Também podemos destacar o desempenho das atividades de seguros. No 3T25, essa área gerou um resultado de R$ 5,7 bilhões e um lucro líquido de R$ 2,5 bilhões, enquanto o ROE da seguradora foi de 22,4%.

Bradesco melhora, mas inadimplência ainda preocupa
O aumento das provisões no trimestre está relacionado, em grande parte, a operações específicas do segmento atacado. A inadimplência, de 4,1%, teve uma leve redução em relação ao mesmo período do ano anterior, quando era de 4,2%.
Porém, a inadimplência do Bradesco só está melhor que a do Banco do Brasil (4,9%), mas pior que a do Itaú (1,9%) e do Santander (3,4%).
Nova estratégia do Bradesco mira alta renda e agro
Com forte exposição ao varejo tradicional, o Bradesco sofreu mais com o aumento da inadimplência e a desaceleração do crédito. Além disso, enfrenta dificuldades em repassar os efeitos de uma Selic elevada aos clientes, pressionando os spreads.

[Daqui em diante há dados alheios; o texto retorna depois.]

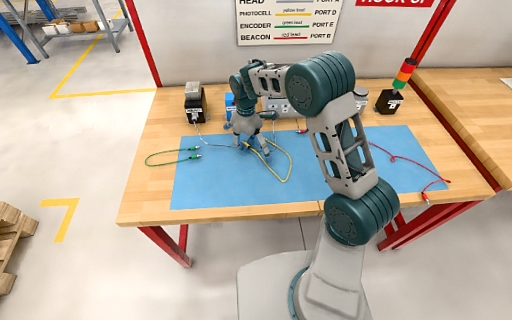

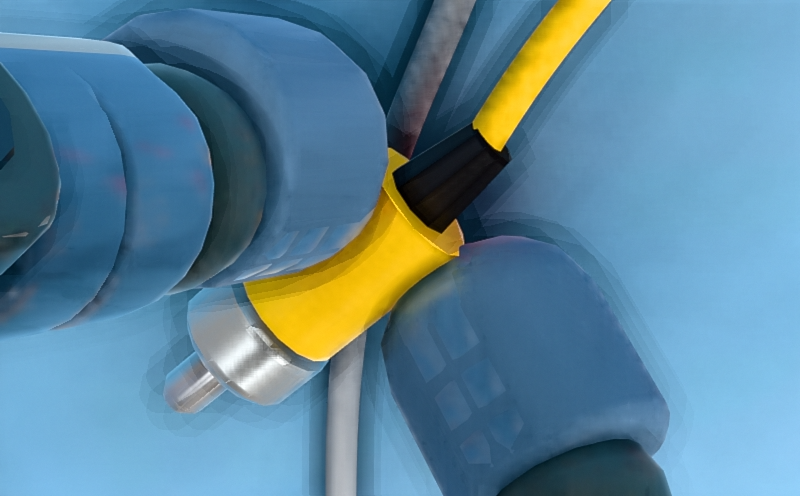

Em resposta, o banco adotou uma concessão de crédito mais seletiva para pessoas físicas e passou a apostar fortemente no público de alta renda como motor de crescimento.
No agronegócio, a aquisição de 50% do banco John Deere reforça sua estratégia no segmento. O foco está no financiamento de máquinas, peças e serviços — sem grande impacto sobre outras frentes de atuação do banco.
O que esperar do 4T25 do Bradesco?
Para o 4T25, o mercado projeta um lucro líquido de R$ 6,4 bilhões, o que representaria um crescimento de 19%. Com isso, o lucro líquido consolidado de 2025 alcançaria R$ 24,6 bilhões, uma alta de 25%. Já o ROE acumulado no ano é estimado em 14,8%, um avanço de 3,1 p.p.
Após forte alta, BBDC4 ainda vale a pena para 2026?
O resultado do 3T25 mostra uma recuperação operacional gradual, com aumento de rentabilidade, melhora na qualidade da carteira de crédito e crescimento de receitas acima das despesas.
A expectativa é de continuidade na recuperação da rentabilidade, após anos de desempenho mais fraco. Mas é importante continuar monitorando os segmentos de menor renda, que continuam mostrando fragilidade.
Apesar da recente valorização, as ações do Bradesco ainda são negociadas a 9x lucros, bem abaixo da média histórica da Bolsa, de 15x, o que indica que ainda há espaço para uma reprecificação.
Além disso, caso o banco continue entregando melhora nos lucros e nos níveis de rentabilidade, suas ações tendem a continuar acompanhando esse movimento.
Não compre ações do Bradesco, compre Itaú
Mesmo com os avanços do plano de reestruturação, o Itaú (ITUB3) permanece muito à frente na geração de valor.
Com a menor inadimplência entre os grandes bancos e o maior ROE do setor, o Itaú vem reportando aumentos consistentes de lucro há vários trimestres. Também lidera em investimentos em tecnologia — e já começa a colher resultados desses aportes.
Para os próximos anos, o banco projeta praticamente dobrar sua carteira de crédito e reduzir o índice de eficiência dos atuais 39% para cerca de 30%. Isso pode elevar ainda mais seu ROE, para patamares entre 25% e 30%.
Negociando a apenas 8,5x lucro, a recomendação é clara: compre ITUB3. O papel faz parte da carteira Nord Dividendos.